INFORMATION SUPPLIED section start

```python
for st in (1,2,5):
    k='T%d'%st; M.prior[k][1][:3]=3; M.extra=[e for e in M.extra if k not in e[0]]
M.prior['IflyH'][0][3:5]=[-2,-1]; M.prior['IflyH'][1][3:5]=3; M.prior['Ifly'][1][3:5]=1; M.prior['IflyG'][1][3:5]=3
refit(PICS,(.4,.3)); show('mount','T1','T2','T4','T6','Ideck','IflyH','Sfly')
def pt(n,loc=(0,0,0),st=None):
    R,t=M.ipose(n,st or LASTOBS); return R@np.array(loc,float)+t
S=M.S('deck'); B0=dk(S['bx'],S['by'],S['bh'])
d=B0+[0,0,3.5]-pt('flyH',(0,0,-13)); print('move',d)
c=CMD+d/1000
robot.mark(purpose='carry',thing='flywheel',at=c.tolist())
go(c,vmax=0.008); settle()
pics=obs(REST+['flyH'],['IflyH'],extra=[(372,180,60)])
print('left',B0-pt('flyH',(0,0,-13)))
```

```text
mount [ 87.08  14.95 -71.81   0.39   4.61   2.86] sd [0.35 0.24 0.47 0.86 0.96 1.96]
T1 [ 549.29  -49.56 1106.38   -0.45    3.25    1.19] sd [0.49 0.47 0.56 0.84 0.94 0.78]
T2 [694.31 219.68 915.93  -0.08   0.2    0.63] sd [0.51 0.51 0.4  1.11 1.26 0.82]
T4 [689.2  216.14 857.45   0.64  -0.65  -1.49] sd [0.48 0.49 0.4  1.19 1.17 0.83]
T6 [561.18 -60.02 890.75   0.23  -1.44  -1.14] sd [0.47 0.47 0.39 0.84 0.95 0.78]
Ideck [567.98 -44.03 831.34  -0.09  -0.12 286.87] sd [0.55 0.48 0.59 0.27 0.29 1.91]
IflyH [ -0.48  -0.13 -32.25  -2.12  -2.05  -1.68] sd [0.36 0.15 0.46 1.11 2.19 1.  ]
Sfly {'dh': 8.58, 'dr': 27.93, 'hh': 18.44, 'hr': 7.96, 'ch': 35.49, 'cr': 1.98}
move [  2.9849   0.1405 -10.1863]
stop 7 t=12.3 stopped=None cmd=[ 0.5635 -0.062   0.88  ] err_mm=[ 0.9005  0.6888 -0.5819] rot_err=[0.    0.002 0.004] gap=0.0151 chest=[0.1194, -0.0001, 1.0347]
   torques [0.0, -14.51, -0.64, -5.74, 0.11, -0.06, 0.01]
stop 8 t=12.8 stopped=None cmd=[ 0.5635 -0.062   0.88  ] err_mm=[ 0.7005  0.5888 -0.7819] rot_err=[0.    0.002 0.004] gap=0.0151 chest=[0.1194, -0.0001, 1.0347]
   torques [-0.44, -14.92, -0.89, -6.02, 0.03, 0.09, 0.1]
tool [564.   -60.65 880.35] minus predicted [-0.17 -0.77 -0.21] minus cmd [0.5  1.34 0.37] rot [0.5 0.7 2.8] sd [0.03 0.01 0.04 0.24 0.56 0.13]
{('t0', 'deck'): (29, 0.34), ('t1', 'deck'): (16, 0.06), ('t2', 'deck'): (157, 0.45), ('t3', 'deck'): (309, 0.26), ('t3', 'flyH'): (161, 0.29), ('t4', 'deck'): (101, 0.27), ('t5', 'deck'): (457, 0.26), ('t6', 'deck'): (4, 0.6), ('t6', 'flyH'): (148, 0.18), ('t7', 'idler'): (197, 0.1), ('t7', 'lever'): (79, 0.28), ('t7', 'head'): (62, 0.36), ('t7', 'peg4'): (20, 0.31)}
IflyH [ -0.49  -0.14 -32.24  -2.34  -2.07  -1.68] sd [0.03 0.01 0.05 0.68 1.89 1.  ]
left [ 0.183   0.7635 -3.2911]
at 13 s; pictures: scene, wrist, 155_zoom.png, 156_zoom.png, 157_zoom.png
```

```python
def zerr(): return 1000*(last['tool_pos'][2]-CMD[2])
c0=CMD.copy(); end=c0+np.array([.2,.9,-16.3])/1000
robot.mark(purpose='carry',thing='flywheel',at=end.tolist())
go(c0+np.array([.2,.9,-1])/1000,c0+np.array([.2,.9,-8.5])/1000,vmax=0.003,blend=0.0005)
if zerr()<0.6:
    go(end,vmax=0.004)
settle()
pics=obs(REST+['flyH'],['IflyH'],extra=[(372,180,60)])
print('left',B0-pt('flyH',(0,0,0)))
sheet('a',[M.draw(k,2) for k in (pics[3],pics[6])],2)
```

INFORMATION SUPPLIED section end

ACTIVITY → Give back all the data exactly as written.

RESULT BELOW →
```python
for st in (1,2,5):
    k='T%d'%st; M.prior[k][1][:3]=3; M.extra=[e for e in M.extra if k not in e[0]]
M.prior['IflyH'][0][3:5]=[-2,-1]; M.prior['IflyH'][1][3:5]=3; M.prior['Ifly'][1][3:5]=1; M.prior['IflyG'][1][3:5]=3
refit(PICS,(.4,.3)); show('mount','T1','T2','T4','T6','Ideck','IflyH','Sfly')
def pt(n,loc=(0,0,0),st=None):
    R,t=M.ipose(n,st or LASTOBS); return R@np.array(loc,float)+t
S=M.S('deck'); B0=dk(S['bx'],S['by'],S['bh'])
d=B0+[0,0,3.5]-pt('flyH',(0,0,-13)); print('move',d)
c=CMD+d/1000
robot.mark(purpose='carry',thing='flywheel',at=c.tolist())
go(c,vmax=0.008); settle()
pics=obs(REST+['flyH'],['IflyH'],extra=[(372,180,60)])
print('left',B0-pt('flyH',(0,0,-13)))
```

```text
mount [ 87.08  14.95 -71.81   0.39   4.61   2.86] sd [0.35 0.24 0.47 0.86 0.96 1.96]
T1 [ 549.29  -49.56 1106.38   -0.45    3.25    1.19] sd [0.49 0.47 0.56 0.84 0.94 0.78]
T2 [694.31 219.68 915.93  -0.08   0.2    0.63] sd [0.51 0.51 0.4  1.11 1.26 0.82]
T4 [689.2  216.14 857.45   0.64  -0.65  -1.49] sd [0.48 0.49 0.4  1.19 1.17 0.83]
T6 [561.18 -60.02 890.75   0.23  -1.44  -1.14] sd [0.47 0.47 0.39 0.84 0.95 0.78]
Ideck [567.98 -44.03 831.34  -0.09  -0.12 286.87] sd [0.55 0.48 0.59 0.27 0.29 1.91]
IflyH [ -0.48  -0.13 -32.25  -2.12  -2.05  -1.68] sd [0.36 0.15 0.46 1.11 2.19 1.  ]
Sfly {'dh': 8.58, 'dr': 27.93, 'hh': 18.44, 'hr': 7.96, 'ch': 35.49, 'cr': 1.98}
move [  2.9849   0.1405 -10.1863]
stop 7 t=12.3 stopped=None cmd=[ 0.5635 -0.062   0.88  ] err_mm=[ 0.9005  0.6888 -0.5819] rot_err=[0.    0.002 0.004] gap=0.0151 chest=[0.1194, -0.0001, 1.0347]
   torques [0.0, -14.51, -0.64, -5.74, 0.11, -0.06, 0.01]
stop 8 t=12.8 stopped=None cmd=[ 0.5635 -0.062   0.88  ] err_mm=[ 0.7005  0.5888 -0.7819] rot_err=[0.    0.002 0.004] gap=0.0151 chest=[0.1194, -0.0001, 1.0347]
   torques [-0.44, -14.92, -0.89, -6.02, 0.03, 0.09, 0.1]
tool [564.   -60.65 880.35] minus predicted [-0.17 -0.77 -0.21] minus cmd [0.5  1.34 0.37] rot [0.5 0.7 2.8] sd [0.03 0.01 0.04 0.24 0.56 0.13]
{('t0', 'deck'): (29, 0.34), ('t1', 'deck'): (16, 0.06), ('t2', 'deck'): (157, 0.45), ('t3', 'deck'): (309, 0.26), ('t3', 'flyH'): (161, 0.29), ('t4', 'deck'): (101, 0.27), ('t5', 'deck'): (457, 0.26), ('t6', 'deck'): (4, 0.6), ('t6', 'flyH'): (148, 0.18), ('t7', 'idler'): (197, 0.1), ('t7', 'lever'): (79, 0.28), ('t7', 'head'): (62, 0.36), ('t7', 'peg4'): (20, 0.31)}
IflyH [ -0.49  -0.14 -32.24  -2.34  -2.07  -1.68] sd [0.03 0.01 0.05 0.68 1.89 1.  ]
left [ 0.183   0.7635 -3.2911]
at 13 s; pictures: scene, wrist, 155_zoom.png, 156_zoom.png, 157_zoom.png
```

```python
def zerr(): return 1000*(last['tool_pos'][2]-CMD[2])
c0=CMD.copy(); end=c0+np.array([.2,.9,-16.3])/1000
robot.mark(purpose='carry',thing='flywheel',at=end.tolist())
go(c0+np.array([.2,.9,-1])/1000,c0+np.array([.2,.9,-8.5])/1000,vmax=0.003,blend=0.0005)
if zerr()<0.6:
    go(end,vmax=0.004)
settle()
pics=obs(REST+['flyH'],['IflyH'],extra=[(372,180,60)])
print('left',B0-pt('flyH',(0,0,0)))
sheet('a',[M.draw(k,2) for k in (pics[3],pics[6])],2)
```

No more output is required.